The other thing we are doing, though, is expanding into other diseases, other therapies. We've just worked with a customer introducing our product on a pain medication used for post-operative cancer pain. That has been introduced in Europe, which has opened up a whole new therapy for us.

We're working on vaccines.

In terms of the marketplace growth, we have several big drivers. Again, we think we are by far the leader in that place, in that market space, and have good growth opportunity over the next five to 10 years.

Taggart: And the intellectual property around the pharmaceutical dispensers, that's protected because of the regulatory approval process. Can you talk maybe very briefly about how that works?

Hagge: Yeah, it's a good point.

Taggart: A lot of people don't get that. And it's really actually very crucial to the moat.

Hagge: It is and I think it's very different, as you said, a little bit different than our other product lines. Our product is part of the FDA approval process, so if you have an asthma inhaler, if you think about that, the amount you get out, the dosage you get out is critical to how well its going to come back and how well it will work.

We go through, with our customers the whole regulatory approval process, and that's anywhere from seven to 10 years in timeframe. So we're very much tied to theirs. If they want to change suppliers, they need to go back through that process again. It's a long a process. It's a difficult process.

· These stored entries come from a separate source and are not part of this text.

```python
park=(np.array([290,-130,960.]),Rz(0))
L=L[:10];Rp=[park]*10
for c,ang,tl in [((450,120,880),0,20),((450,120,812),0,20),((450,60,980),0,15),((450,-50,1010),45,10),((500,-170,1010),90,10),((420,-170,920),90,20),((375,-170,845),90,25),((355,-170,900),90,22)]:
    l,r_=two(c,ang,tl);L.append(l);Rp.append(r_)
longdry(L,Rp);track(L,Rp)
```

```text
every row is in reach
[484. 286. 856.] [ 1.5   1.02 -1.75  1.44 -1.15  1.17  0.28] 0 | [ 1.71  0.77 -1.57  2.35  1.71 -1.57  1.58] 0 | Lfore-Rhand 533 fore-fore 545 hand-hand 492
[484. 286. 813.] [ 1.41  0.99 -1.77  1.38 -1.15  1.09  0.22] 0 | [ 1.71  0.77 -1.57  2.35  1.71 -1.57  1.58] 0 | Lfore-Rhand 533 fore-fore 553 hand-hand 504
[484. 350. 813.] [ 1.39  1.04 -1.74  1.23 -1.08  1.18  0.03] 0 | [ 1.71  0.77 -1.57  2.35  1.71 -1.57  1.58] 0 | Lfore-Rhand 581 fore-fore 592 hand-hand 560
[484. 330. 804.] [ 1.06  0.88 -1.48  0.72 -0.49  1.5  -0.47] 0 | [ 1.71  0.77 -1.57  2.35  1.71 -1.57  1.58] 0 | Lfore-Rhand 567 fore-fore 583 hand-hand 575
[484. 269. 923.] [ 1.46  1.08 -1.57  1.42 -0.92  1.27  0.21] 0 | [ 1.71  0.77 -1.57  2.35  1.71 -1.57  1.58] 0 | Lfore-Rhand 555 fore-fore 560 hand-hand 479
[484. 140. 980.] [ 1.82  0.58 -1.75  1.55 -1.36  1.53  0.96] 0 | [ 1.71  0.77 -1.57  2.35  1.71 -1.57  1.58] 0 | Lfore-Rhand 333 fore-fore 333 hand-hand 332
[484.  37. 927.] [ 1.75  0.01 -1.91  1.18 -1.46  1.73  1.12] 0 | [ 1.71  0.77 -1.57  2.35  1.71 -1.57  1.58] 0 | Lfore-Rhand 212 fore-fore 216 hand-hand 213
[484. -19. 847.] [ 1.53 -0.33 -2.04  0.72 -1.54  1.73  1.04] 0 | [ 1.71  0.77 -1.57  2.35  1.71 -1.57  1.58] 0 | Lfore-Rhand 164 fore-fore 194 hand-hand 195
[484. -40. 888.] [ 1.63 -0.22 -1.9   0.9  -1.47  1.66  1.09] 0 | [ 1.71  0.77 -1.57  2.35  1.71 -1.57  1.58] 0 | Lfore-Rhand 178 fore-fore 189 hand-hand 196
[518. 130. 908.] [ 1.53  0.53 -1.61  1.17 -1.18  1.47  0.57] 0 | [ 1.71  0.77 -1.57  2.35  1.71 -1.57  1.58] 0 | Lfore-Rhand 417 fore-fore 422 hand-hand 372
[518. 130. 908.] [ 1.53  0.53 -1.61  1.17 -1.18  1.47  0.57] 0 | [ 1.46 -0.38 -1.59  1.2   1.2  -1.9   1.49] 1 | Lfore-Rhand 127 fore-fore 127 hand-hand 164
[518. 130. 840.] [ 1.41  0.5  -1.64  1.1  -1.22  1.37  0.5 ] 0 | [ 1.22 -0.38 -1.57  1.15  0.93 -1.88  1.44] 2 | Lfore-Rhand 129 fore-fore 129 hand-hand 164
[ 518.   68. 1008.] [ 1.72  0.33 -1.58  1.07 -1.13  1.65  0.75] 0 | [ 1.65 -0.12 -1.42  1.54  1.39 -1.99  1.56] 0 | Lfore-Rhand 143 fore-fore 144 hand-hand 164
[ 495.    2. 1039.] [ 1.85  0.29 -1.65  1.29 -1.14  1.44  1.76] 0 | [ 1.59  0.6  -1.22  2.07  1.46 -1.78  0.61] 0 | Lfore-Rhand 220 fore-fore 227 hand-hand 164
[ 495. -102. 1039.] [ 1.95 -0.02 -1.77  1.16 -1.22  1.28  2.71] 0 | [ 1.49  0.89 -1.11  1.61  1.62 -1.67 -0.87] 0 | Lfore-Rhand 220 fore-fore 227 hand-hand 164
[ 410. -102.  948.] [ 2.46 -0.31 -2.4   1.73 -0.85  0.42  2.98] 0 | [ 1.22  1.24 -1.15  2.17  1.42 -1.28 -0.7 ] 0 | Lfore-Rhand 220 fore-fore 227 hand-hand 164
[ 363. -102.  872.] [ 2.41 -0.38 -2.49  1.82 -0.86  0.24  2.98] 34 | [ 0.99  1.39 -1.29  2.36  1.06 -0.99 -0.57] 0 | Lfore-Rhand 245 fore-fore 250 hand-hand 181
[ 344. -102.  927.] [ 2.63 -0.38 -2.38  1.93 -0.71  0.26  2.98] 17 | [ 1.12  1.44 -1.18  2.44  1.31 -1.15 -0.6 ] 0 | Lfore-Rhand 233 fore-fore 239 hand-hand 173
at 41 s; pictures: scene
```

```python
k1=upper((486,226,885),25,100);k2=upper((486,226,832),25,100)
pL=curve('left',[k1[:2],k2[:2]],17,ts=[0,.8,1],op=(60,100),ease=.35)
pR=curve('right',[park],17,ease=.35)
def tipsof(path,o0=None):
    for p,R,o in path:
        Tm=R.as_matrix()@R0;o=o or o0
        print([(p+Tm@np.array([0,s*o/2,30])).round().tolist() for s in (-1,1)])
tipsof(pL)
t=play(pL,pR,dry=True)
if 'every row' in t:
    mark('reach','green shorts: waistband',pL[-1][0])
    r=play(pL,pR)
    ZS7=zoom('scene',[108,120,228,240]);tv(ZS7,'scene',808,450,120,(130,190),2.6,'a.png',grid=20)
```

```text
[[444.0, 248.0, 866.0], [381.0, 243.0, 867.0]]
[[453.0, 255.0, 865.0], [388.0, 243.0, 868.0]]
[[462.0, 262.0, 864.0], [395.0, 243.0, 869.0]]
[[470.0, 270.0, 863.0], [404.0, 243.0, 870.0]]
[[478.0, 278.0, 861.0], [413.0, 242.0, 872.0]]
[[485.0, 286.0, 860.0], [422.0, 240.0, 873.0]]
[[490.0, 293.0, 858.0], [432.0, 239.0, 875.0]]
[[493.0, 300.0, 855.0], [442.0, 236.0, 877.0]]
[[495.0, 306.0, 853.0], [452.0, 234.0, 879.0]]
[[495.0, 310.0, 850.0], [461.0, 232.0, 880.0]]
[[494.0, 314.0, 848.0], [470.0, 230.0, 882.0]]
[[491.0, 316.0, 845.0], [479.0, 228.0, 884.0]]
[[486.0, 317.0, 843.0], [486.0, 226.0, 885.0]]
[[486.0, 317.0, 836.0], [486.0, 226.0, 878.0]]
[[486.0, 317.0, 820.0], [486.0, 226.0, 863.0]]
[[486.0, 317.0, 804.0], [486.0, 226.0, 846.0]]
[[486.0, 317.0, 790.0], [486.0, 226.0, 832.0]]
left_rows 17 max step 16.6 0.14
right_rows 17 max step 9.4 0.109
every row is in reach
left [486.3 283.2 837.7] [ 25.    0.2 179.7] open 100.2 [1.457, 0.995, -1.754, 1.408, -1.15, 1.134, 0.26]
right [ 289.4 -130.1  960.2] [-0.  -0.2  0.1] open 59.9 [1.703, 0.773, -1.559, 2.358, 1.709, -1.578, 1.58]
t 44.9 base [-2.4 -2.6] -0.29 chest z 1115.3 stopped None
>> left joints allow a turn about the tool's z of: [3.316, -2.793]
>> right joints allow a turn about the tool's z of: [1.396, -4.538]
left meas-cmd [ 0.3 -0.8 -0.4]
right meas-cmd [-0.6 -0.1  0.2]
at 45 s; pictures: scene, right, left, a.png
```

For us, we also try to come back and bring in new technologies around actually working with the FDA. We've recently acquired a 70% ownership in a lab here in the United States that does a lot of testing for the FDA and does a lot of testing for our customers to come back and deal with some of the other regulatory issues. Technology is a key factor in our pharmaceutical business.

Taggart: We're very pleased to have you with us today, Steve. Thank you very much.

Thanks for joining us today. I'm Mike Taggart. Thanks for watching.